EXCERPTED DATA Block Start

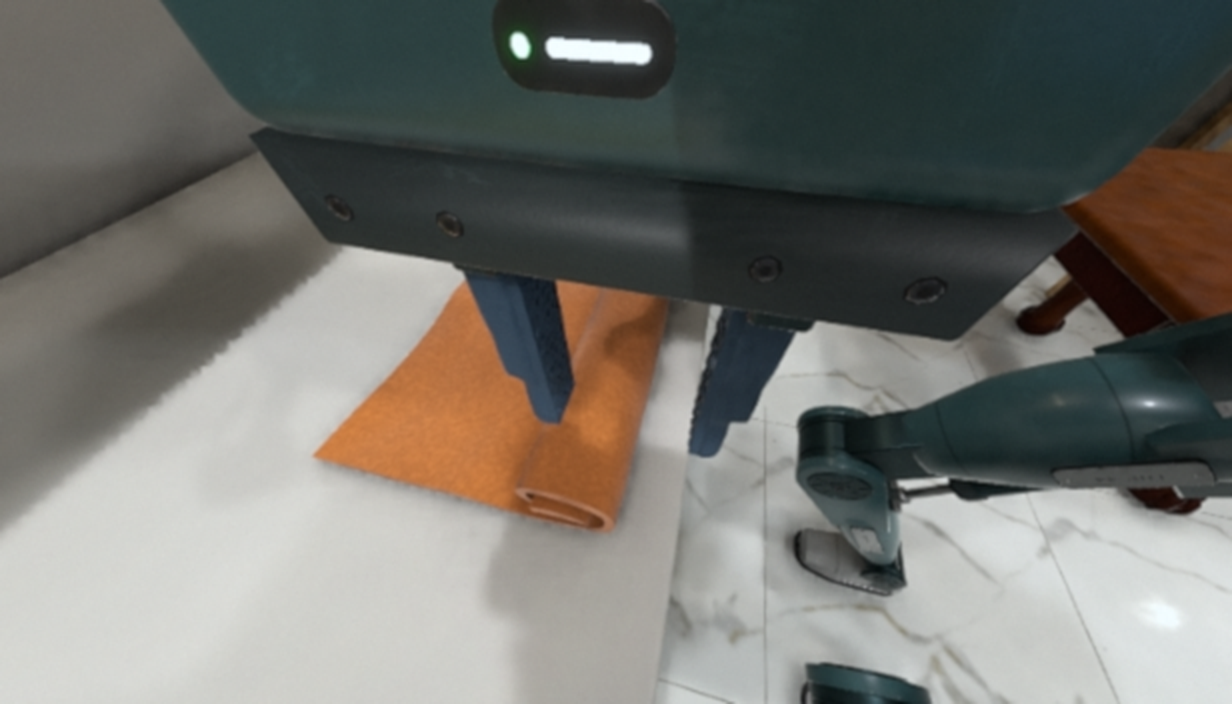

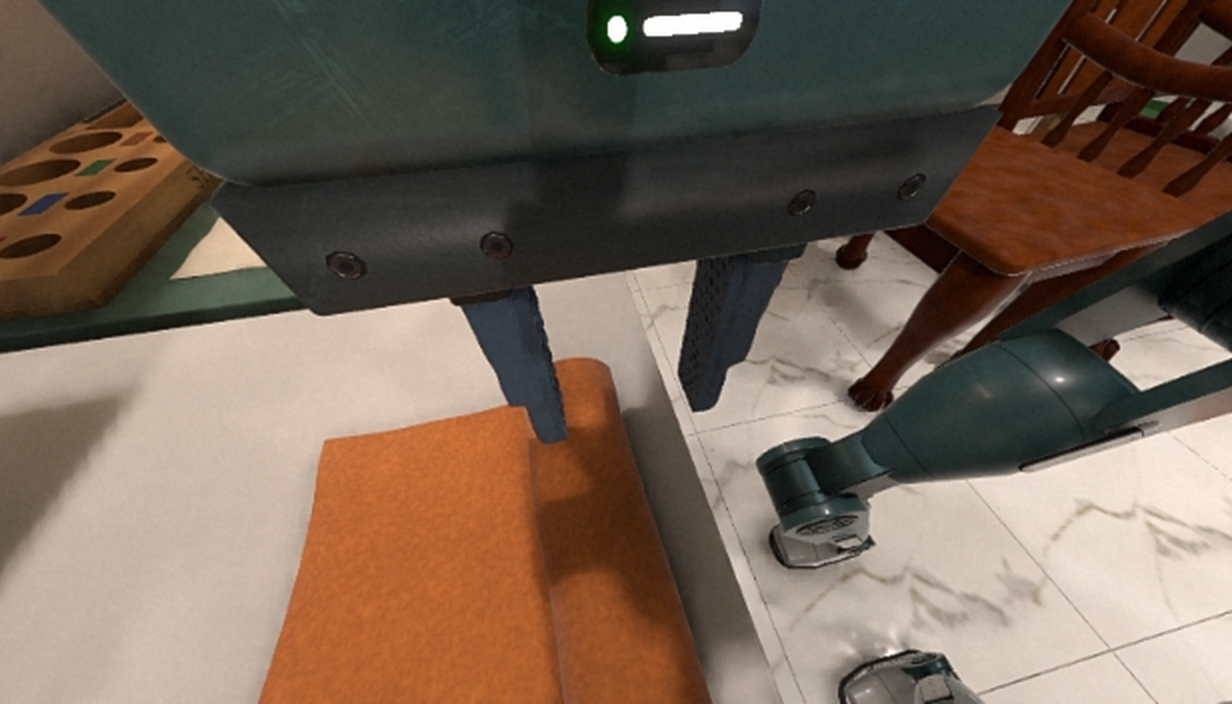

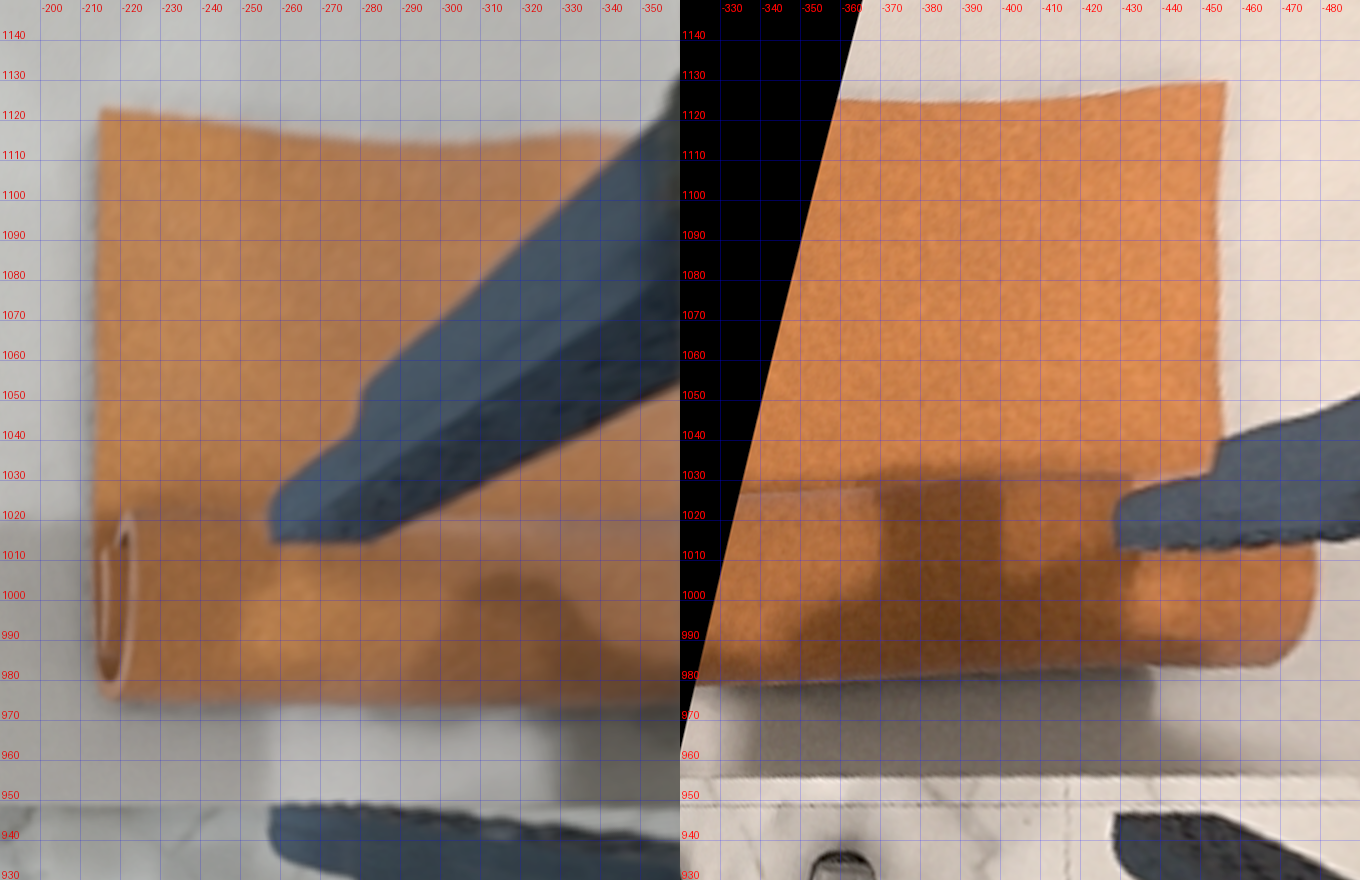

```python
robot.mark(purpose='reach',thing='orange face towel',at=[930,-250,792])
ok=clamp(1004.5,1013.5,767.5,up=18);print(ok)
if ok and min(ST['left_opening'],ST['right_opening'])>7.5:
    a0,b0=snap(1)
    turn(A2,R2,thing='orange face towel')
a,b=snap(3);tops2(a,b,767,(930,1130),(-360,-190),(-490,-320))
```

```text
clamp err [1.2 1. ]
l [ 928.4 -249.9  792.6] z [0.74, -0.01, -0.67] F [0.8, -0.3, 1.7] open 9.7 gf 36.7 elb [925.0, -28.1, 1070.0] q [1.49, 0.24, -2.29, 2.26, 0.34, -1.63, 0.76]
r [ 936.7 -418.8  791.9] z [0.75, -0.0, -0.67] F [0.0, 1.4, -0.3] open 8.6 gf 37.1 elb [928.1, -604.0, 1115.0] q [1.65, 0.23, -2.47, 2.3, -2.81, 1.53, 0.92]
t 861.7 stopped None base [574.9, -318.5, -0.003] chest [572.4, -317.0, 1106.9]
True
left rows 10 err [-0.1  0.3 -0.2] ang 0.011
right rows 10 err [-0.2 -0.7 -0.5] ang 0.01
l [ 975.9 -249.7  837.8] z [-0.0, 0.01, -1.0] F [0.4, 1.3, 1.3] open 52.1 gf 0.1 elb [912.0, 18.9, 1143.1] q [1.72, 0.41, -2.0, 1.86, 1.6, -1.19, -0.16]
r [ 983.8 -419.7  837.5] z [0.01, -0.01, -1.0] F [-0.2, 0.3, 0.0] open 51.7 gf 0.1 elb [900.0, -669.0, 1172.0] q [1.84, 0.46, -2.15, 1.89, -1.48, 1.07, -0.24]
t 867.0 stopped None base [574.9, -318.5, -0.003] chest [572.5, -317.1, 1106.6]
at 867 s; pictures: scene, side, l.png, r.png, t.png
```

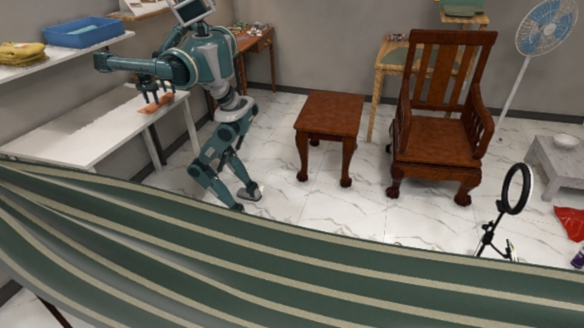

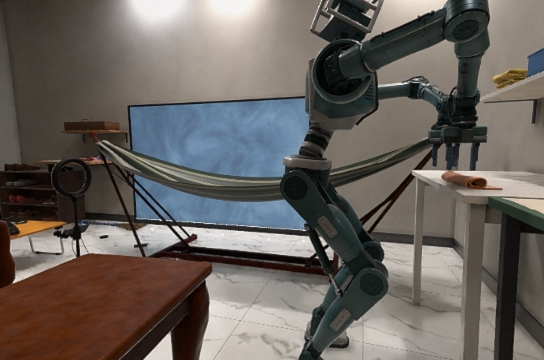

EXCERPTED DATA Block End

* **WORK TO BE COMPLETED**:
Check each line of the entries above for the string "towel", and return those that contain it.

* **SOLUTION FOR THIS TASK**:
robot.mark(purpose='reach',thing='orange face towel',at=[930,-250,792])
    turn(A2,R2,thing='orange face towel')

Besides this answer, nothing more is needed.